Katakanlah Sherin sekarang sedang mengomel, bukan mengomel. Justru nada bicaranya yang awalnya biasa-biasa saja kini menjadi lebih tinggi menggambarkan ia sudah tidak bisa menahan emosinya terhadap sikap Anin yang selalu diam saja tak ingin bercerita. Lalu untuk apa Sherin menjabat sebagai sahabat Anin jika ia tidak mengetahui semua masalah sahabatnya itu? Bukannya sahabat tempat berbagi keluh kesah atau apapun itu? Ayolah Anin, tingkat kepedulian Sherin termasuk ideal untuk seorang sahabat.

Anin menegakkan tubuhnya lalu melempar tatapan tajam pada Sherin. Sungguh hari ini ia tidak ingin memperdebatkan masalah apapun itu, namun perkataan Sherin telah menyulut emosinya hingga semua umpatan siap keluar dari bibir mungilnya, namun sebisa mungkin ia menahannya jika tak mengingat yang didepannya saat ini adalah Sherin, sahabatnya.

"Gue malas debat." Jawabnya singkat.

"Yaudah, lo sahabatan gih sama tembok. Lo diem dia juga diem, setidaknya gue masih mau nanya lo kenapa, Nin." Sherin menarik napas panjang lalu beranjak dari duduknya meninggalkan Anin bersama pikiran-pikirannya yang sama sekali tidak dimengerti Sherin.

Anin menghela napasnya kasar. Baiklah, kemarin Tio, di rumah Shone, lalu Tofan, dan sekarang Sherin juga meninggalkannya.

Anin tersenyum kecut membayangkan sekarang semua yang dekat dengannya kini mendiamkannya. Bahkan untuk menyalahkan siapa Anin juga tidak tau. Sikap diam Shone dan Tofan yang tanpa alasan cukup membuatnya bertanya-tanya. Dan sekarang Sherin yang berhasil mengeluarkan semua keluhannya terhadap sikap Anin yang sama sekali tak ingin bercerita tentang apa yang sedang dipikirnya.

Sekali lagi, Anin merasa tidak ada yang mampu memahaminya dan bertahan dengannya dalam keadaan apapun.

**

4 jam lamanya Anin dan Sherin duduk bersebelahan dalam keadaan diam. Memperhatikan guru yang tengah mengoceh panjang lebar menjelaskan tentang bagaimana gangguan pada sistem saraf manusia dan blablabla. pikirnya, sarafnya kini sudah tertanggu jadi mereka harus mempelajari materi tersebut dengan baik. Entah bagaimana, pelajaran biologi saat ini sangat menarik untuk kedua gadis yang tengah diam-diaman tersebut.

Bel istirahat bunyi bersamaan dengan selesainya penjelasan guru tersebut, membuat semua murid bernapas lega dan bersorak layaknya anak kecil yang mendapat hadiah mainan dari orang tuanya. Lain halnya dengan Anin dan Sherin, tak ada helaan napas ataupun sorakan seperti yang lainnya.
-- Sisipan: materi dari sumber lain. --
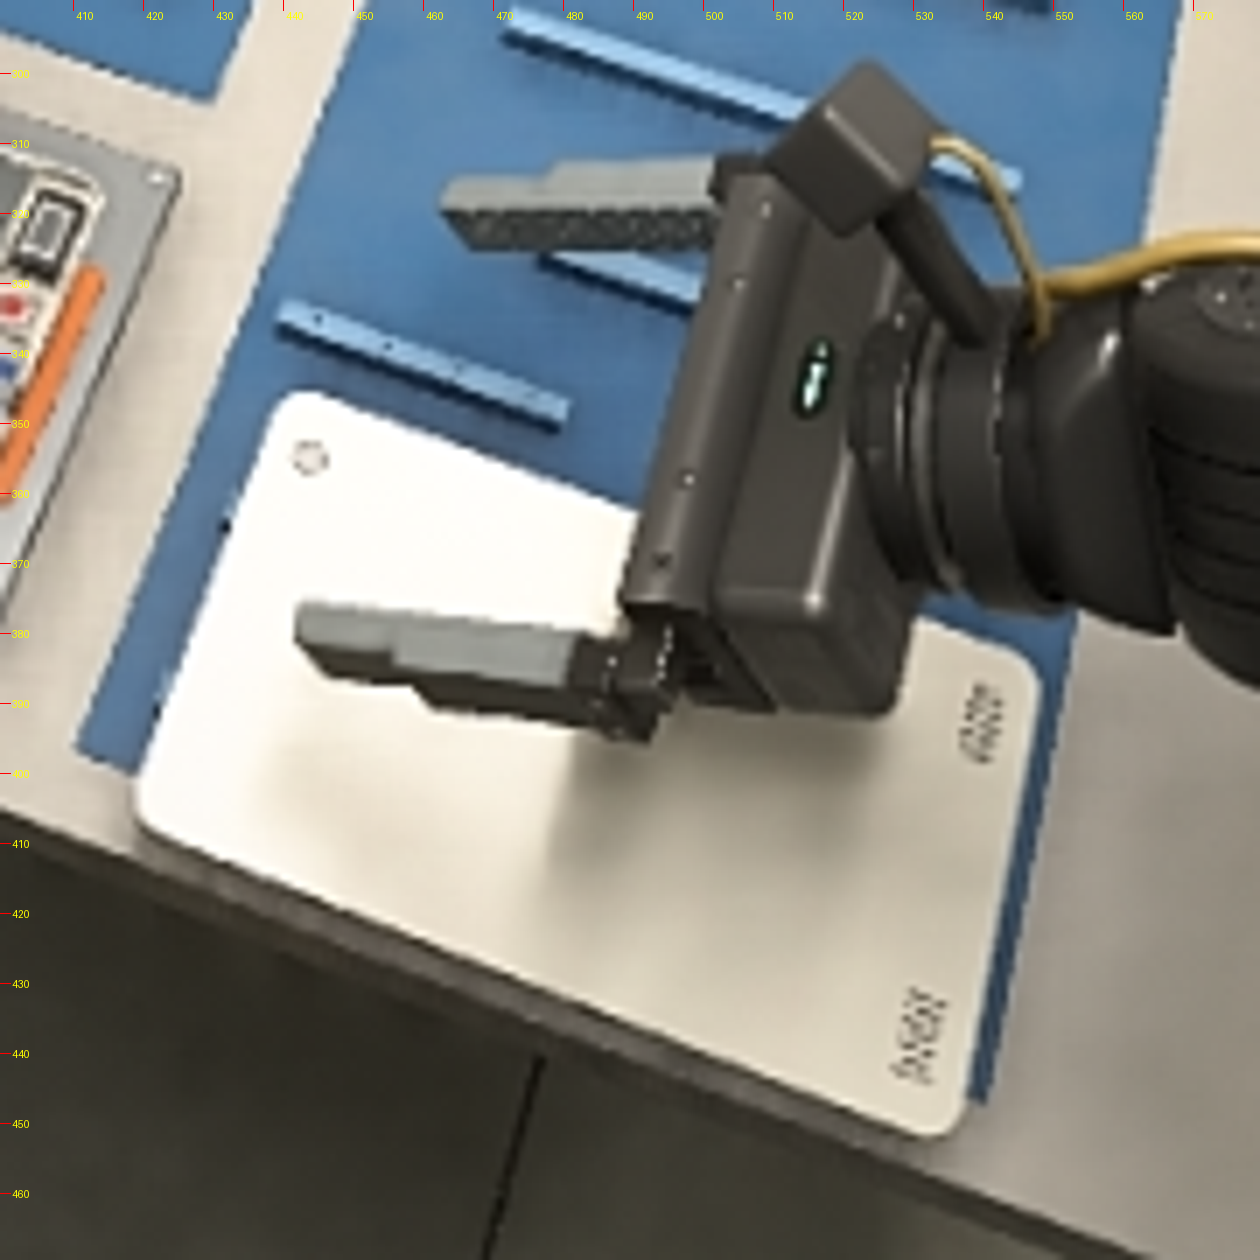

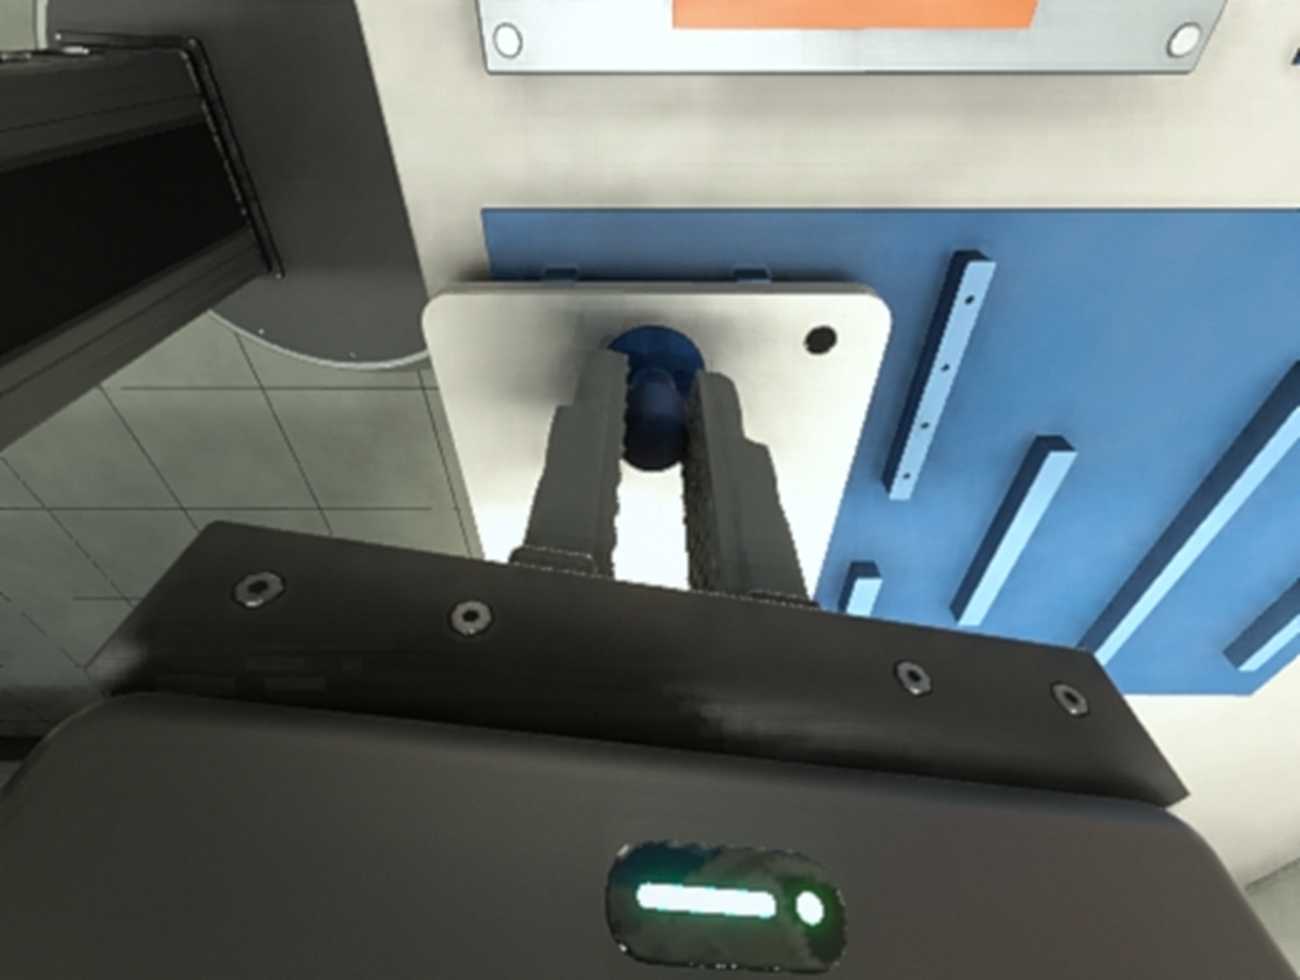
Sherin membereskan seluruh bukunya dan dimasukkan ke dalam laci mejanya, begitu pula Anin. Tanpa sepatah katapun keluar dari mulut keduanya, Sherin beranjak keluar kelas meninggalkan Anin yang tengah menatapnya dengan ekspresi yang tak terbaca.

Anin menghela napas dengan kasar, biarkan saja jika semua orang ingin meninggalkannya sendirian. Kalau memang perlu, ia akan mencoba untuk pindah saja ke mars agar bisa hidup sendirian dan lari dari kenyataan. Seandainya itu bukan hal yang absurd, sudah ia lakukan sejak dulu.